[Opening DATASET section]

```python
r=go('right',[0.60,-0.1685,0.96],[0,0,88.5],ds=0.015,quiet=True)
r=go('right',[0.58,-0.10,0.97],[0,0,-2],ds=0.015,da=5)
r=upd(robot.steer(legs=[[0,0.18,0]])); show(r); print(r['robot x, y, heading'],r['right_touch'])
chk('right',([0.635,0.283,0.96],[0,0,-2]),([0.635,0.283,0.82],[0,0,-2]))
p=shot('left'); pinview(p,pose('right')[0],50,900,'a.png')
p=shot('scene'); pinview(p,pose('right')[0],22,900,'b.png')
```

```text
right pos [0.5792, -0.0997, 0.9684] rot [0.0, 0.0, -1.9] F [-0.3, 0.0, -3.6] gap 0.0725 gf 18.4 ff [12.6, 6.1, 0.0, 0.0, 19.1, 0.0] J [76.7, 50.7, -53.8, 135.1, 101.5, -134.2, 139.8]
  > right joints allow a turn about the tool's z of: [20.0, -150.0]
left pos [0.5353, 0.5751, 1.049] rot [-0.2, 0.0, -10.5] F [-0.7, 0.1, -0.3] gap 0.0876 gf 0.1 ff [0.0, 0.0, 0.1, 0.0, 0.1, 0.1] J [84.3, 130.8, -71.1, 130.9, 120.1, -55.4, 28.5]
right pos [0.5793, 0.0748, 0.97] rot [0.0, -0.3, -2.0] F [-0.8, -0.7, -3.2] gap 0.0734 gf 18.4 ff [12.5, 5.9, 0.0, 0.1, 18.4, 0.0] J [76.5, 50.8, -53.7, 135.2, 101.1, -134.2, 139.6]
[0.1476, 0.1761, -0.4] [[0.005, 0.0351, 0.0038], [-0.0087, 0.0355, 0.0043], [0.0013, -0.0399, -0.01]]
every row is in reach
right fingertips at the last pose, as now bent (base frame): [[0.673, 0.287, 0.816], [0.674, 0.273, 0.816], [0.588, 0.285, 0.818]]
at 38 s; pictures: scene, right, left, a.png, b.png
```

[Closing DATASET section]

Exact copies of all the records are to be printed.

```python
r=go('right',[0.60,-0.1685,0.96],[0,0,88.5],ds=0.015,quiet=True)
r=go('right',[0.58,-0.10,0.97],[0,0,-2],ds=0.015,da=5)
r=upd(robot.steer(legs=[[0,0.18,0]])); show(r); print(r['robot x, y, heading'],r['right_touch'])
chk('right',([0.635,0.283,0.96],[0,0,-2]),([0.635,0.283,0.82],[0,0,-2]))
p=shot('left'); pinview(p,pose('right')[0],50,900,'a.png')
p=shot('scene'); pinview(p,pose('right')[0],22,900,'b.png')
```

```text
right pos [0.5792, -0.0997, 0.9684] rot [0.0, 0.0, -1.9] F [-0.3, 0.0, -3.6] gap 0.0725 gf 18.4 ff [12.6, 6.1, 0.0, 0.0, 19.1, 0.0] J [76.7, 50.7, -53.8, 135.1, 101.5, -134.2, 139.8]
  > right joints allow a turn about the tool's z of: [20.0, -150.0]
left pos [0.5353, 0.5751, 1.049] rot [-0.2, 0.0, -10.5] F [-0.7, 0.1, -0.3] gap 0.0876 gf 0.1 ff [0.0, 0.0, 0.1, 0.0, 0.1, 0.1] J [84.3, 130.8, -71.1, 130.9, 120.1, -55.4, 28.5]
right pos [0.5793, 0.0748, 0.97] rot [0.0, -0.3, -2.0] F [-0.8, -0.7, -3.2] gap 0.0734 gf 18.4 ff [12.5, 5.9, 0.0, 0.1, 18.4, 0.0] J [76.5, 50.8, -53.7, 135.2, 101.1, -134.2, 139.6]
[0.1476, 0.1761, -0.4] [[0.005, 0.0351, 0.0038], [-0.0087, 0.0355, 0.0043], [0.0013, -0.0399, -0.01]]
every row is in reach
right fingertips at the last pose, as now bent (base frame): [[0.673, 0.287, 0.816], [0.674, 0.273, 0.816], [0.588, 0.285, 0.818]]
at 38 s; pictures: scene, right, left, a.png, b.png
```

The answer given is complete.